NM chief, officers at odds over shift dispute
Chief Ray Rael said that officers in the department are taking sick leave to subvert his decision to move to a five-day workweek
By Daniel J. Chacón
The Santa Fe New Mexican
SANTA FE, N.M. — Santa Fe Police Chief Ray Rael said Wednesday that he has evidence to support his claim that officers in the department are taking sick leave to subvert his decision to move to a five-day workweek.
"We're in the process of conducting a thorough evaluation. But I can tell you that a cursory evaluation has identified some trends by certain officers that cause me concern," Rael said.
"There are sick leave usage indications where some officers are perhaps calling in sick in conjunction with days off more frequently than would be expected," he added.
Rael said there is a 30 percent increase in sick leave, but police Sgt. Adam Gallegos, president of the Santa Fe Police Officers Association, said in an email, "In order for that to be true, it would take a massive conspiracy...
"This is simply not the case and [the union's] fear is that this Halloween, Chief Rael has gone on a witch hunt to justify his ridiculous accusation and will now target a very small/miniscule number of officers who may have used sick leave one too many times in conjunction with their days off."
Officers say they prefer four 10-hour days, but Rael insists his decision to move to five eight-hour days is not only more efficient but also has reduced property crime in Santa Fe.
"My job as I understood it when I took this job was to ensure that I provided the most efficient services possible to the citizens of Santa Fe. I feel I have done that," Rael said.
City Councilor Chris Rivera said last week that he hopes Rael and the police union can hammer out a compromise. But if they can't, Rivera may take matters into his own hands.
City officials have asked for a side-by-side comparison of the pros and cons of both work schedules. But Rivera said he is considering a resolution calling for the police department to move back to four 10-hour workdays.
"I hate getting involved in matters like that, but I would consider presenting a resolution that asks the police department to go back to the four 10s schedule for retention issues, as well as hiring new personnel or even looking at getting transfers in," Rivera said.
Rivera said he doesn't want property crime to go up, but he isn't quite sure how the new schedule explains the reduction.

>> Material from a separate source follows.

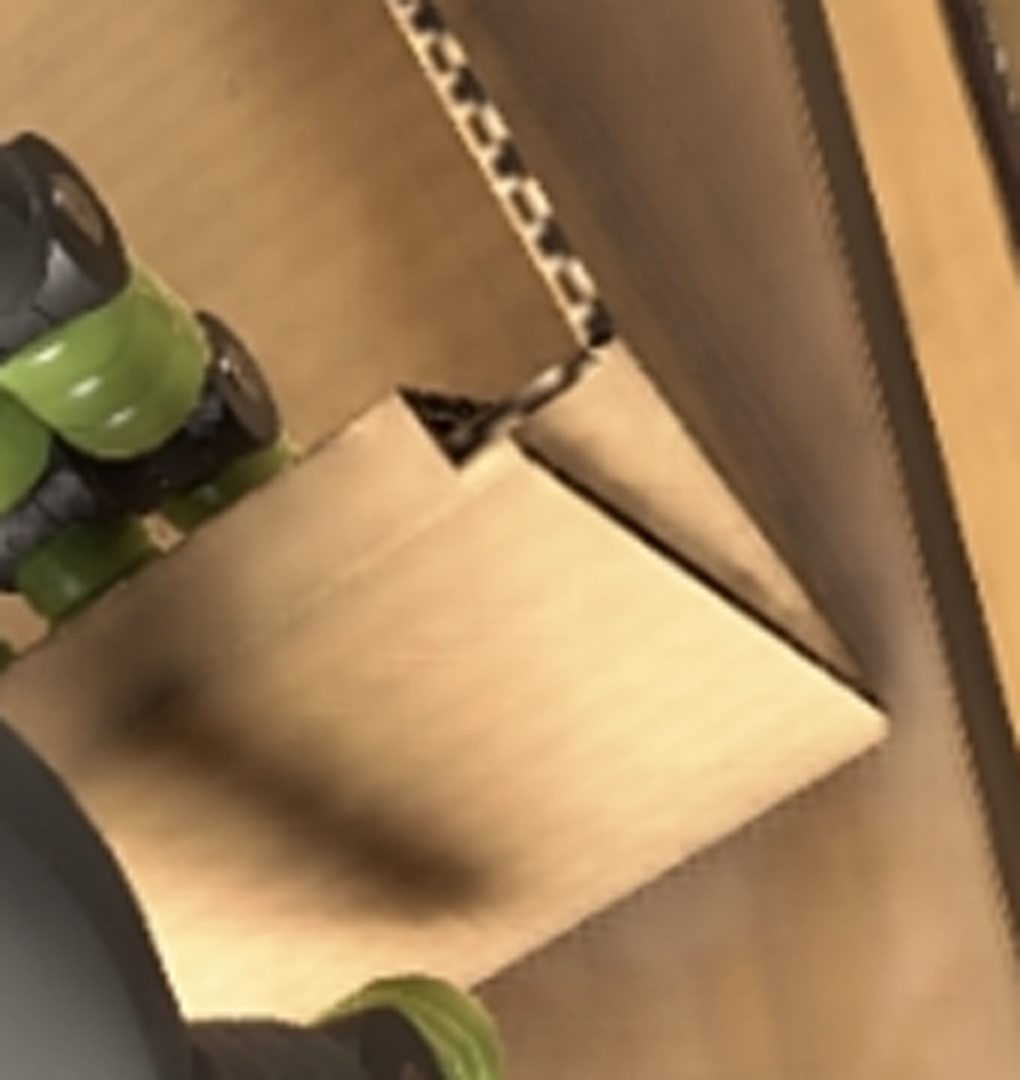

A former fire chief, Rivera said he doesn't believe it's the City Council's role to tell the police chief what work schedule to implement, which is why he hopes Rael and the union can work out a solution.
He added that he would "probably have had a hard time" if the council had gotten involved in such a way when he was fire chief.
"I've been through his," he said, adding that he sought the input of his employees when he implemented a new shift change at the fire department. "We went through a whole process of figuring out what was best for everyone. In the end, we put it to a vote for everyone in the department," he said.
The decision was to switch from 24 hours on, 24 hours off, to 48 hours on and 96 hours off for a year and then evaluate the new schedule.
"We tried it. They loved it. They loved the shift. I don't think they would ever go back. It was just a matter of coming together and collaborating on a new idea," he said.
Rivera said he understands the reasons Rael moved to a different shift, including budget constraints, but added that he's not sure officers had much say in the matter. "From what I can tell, morale is down," he said.
"I'm not sure it's really a cost savings because leave has gone up."
Rael said he wouldn't "venture into guessing what a councilor should or shouldn't do," but that he believes scheduling is a "management right."